Купец, повторив свое приглашение, откланялся, а Архаров пошел ужинать, хотя после марципанов, которые он, не удержавшись, грыз вместе с девицами под кофей, не очень-то хотелось.
Француз сидел за столом и, глядя на полную миску горячих грибных ушек, тосковал – правила приличия не позволяли приступить к трапезе без хозяина дома.
– Ну, докладывай, – распорядился Архаров, садась напротив и подвигая к себе точно такую же миску.
– Я, ваша милость, видел подозрительных особ.
– Сотню? Или две?
– Сотнями их числить начнем ближе к лету… ближе к празднику.
Перед Клаварошем была поставлена занятная задача. Вслед за государыней в Москву из Санкт-Петербурга притащилось немало семейств вместе с детьми, от новорожденных до недорослей, по коим армейские полки плачут. Стало быть, каждая приличная семья имела среди домочадцев и гувернера, и гувернантку, да еще везла с собой учителей – танцевального, рисовального, музыкального, особенно если имела девиц на выданье. Клаварош лучше, чем кто-либо, знал, из кого вербуются сии наставники юношества: сам он стал гувернером, не сумев заработать в России на жизнь ремеслом кучера, а многие прежде, чем им были вверены дворянские отпрыски, служили в лакеях. Но это бы еще полбеды – может же честный лакей, набравшись ума, начать успешно обучать грамматике. Худо было другое – в России большинство этих педагогов оказалось, спасаясь от французского правосудия. Как, кстати, и сам Клаварош.

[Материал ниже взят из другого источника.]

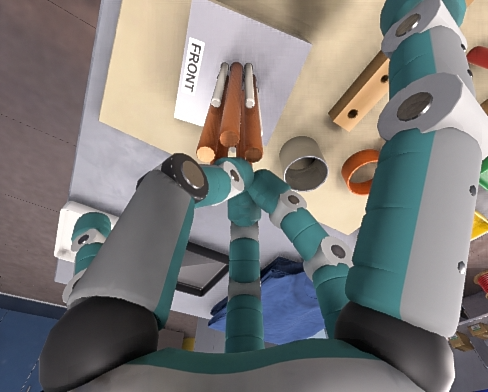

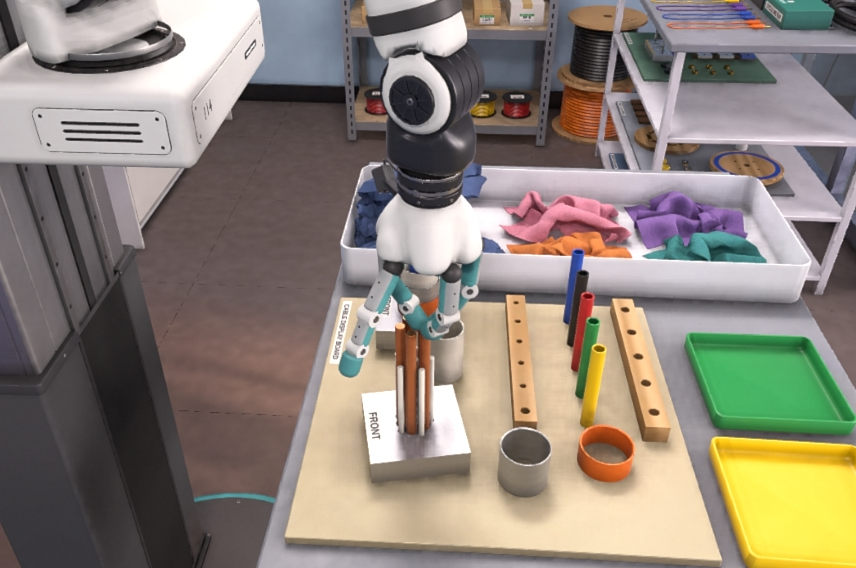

Уже с января он начал тратить казенные деньки на выпивку с земляками. Представляясь им кучером, ищущим работу, он довольно скоро выпытывал у каждого, откуда и по какой причине его занесло в Россию. А поскольку он умел говорить с мошенниками на их языке, то и узнавал немало любопытного. Все свои сведения он приносил в канцелярию, где их под его диктовку записывали по-русски. Потом листки складывали в особую папку, и Архаров уже как-то, пораженный ее толщиной, пообещал отправить сии сокровища прямиком в Париж к де Сартену – пусть приезжает и забирает своих мазуриков согласно описи.
– Ну так что же за особы? – собрав в ложку побольше ушек, спросил Архаров и уже раскрыл рот пошире, но ушки шлепнулись мимо миски на стол, когда он услышал имя:
– Де Берни.
Архаров отпихнул Никодимку, кинувшегося прибирать барское свинячество.
– Ты видел его?
– Да, ваша милость, видел. Господин де Берни – пожилой человек почтенной внешности, обучает французскому языку, математике и рисованию детей отставного гвардейского полковника Шитова. Взят с хорошими рекомендациями.
– Ни хрена себе совпадение…
– Ваша милость, я узнавал – взят осенью семьдесят третьего года. Где был до того – известно лишь с его слов.
– Прелестно… вот подарок…
Такие подарки падают с небес крайне редко – во всяком случае, Архаров не мог надеяться, что шулер-француз, исхитрившийся сбежать, когда архаровцы взяли притон в Кожевниках, вдруг заявится в Москву в виде домашнего учителя, да еще открыто, не скрываясь!
Обер-полицмейстер задумался. Клаварош неторопливо отправлял в рот грибные ушки. Он вместе со всей Москвой соблюдал православный пост, хотя и без особой радости.
– Вот что, Клаварош… ты его пока не трогай…
Собственно, Архаров имел в виду, что надобно первым делом изучить все бумаги домашнего учителя, но проделать сие как можно более деликатно. Следовало кого-то подослать к отставному полковнику Шитову, придумав предлог для изъятия бумаг – но такой, чтобы не спугнуть господина де Берни. И даже убедившись в том, что именно его упустили той бурной ночью, не хватать и тащить в нижний подвал к Шварцу, а еще несколько времени понаблюдать. Ибо де Берни мог заявиться в Москву с сообщниками, и днем, к примеру, учить дитя четырем действиям арифметическим, ночью же проделывать карточные кундштюки и обчищать простаков.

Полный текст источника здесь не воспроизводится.